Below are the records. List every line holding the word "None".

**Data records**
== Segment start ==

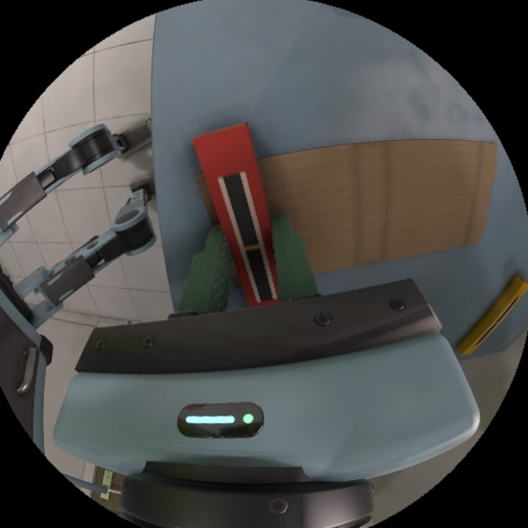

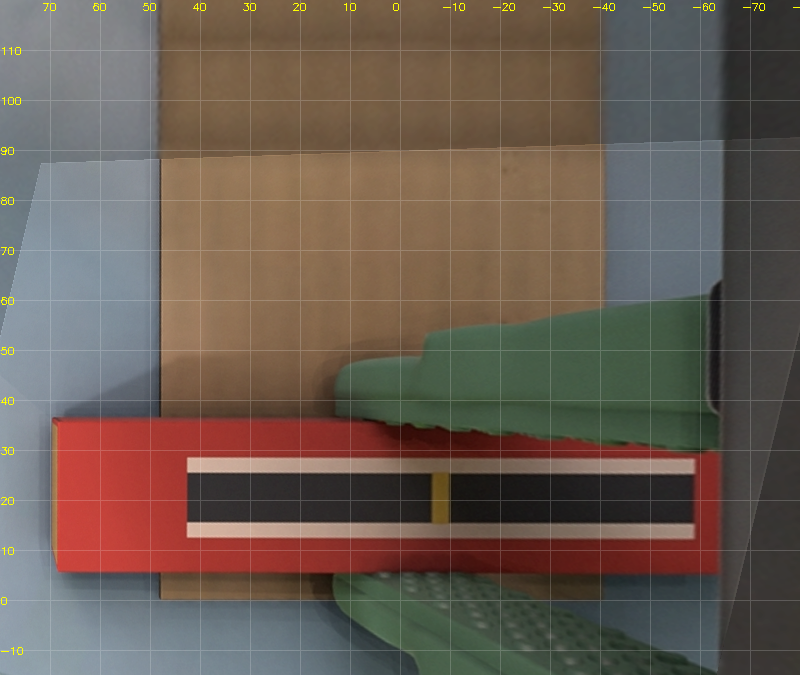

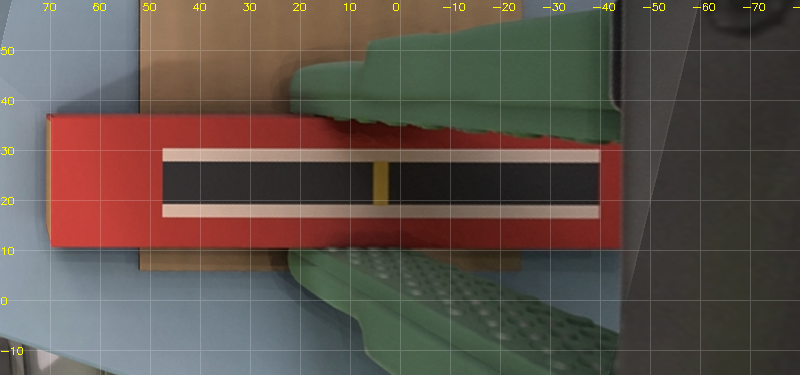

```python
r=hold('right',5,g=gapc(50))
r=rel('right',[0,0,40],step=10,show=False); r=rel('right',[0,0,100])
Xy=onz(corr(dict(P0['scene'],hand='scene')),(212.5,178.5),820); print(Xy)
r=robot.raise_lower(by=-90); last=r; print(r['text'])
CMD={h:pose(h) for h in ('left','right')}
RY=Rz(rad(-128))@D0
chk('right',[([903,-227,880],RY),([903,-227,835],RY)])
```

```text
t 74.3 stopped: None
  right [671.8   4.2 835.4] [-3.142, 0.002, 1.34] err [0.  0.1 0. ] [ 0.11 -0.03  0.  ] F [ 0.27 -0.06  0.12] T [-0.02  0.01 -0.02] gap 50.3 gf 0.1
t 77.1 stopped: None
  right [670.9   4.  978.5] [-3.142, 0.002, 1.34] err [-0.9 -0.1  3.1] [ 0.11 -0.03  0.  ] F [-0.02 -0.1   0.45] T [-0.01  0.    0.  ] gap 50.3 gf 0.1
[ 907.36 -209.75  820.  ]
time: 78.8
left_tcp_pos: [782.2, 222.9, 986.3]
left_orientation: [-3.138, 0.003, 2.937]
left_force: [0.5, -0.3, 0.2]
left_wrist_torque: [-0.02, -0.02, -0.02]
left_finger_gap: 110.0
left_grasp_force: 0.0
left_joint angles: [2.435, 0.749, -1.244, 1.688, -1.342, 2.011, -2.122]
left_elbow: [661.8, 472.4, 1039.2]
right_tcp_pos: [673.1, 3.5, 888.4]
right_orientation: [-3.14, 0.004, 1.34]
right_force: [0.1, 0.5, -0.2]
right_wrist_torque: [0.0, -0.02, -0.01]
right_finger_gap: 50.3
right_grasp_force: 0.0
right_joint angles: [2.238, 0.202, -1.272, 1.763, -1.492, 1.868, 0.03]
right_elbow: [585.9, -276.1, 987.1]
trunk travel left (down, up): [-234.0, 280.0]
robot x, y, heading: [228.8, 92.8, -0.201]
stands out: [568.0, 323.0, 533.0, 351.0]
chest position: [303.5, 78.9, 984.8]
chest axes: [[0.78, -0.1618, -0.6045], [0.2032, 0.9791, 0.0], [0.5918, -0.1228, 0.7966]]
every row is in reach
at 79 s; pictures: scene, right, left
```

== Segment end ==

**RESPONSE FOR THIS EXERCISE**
t 74.3 stopped: None
t 77.1 stopped: None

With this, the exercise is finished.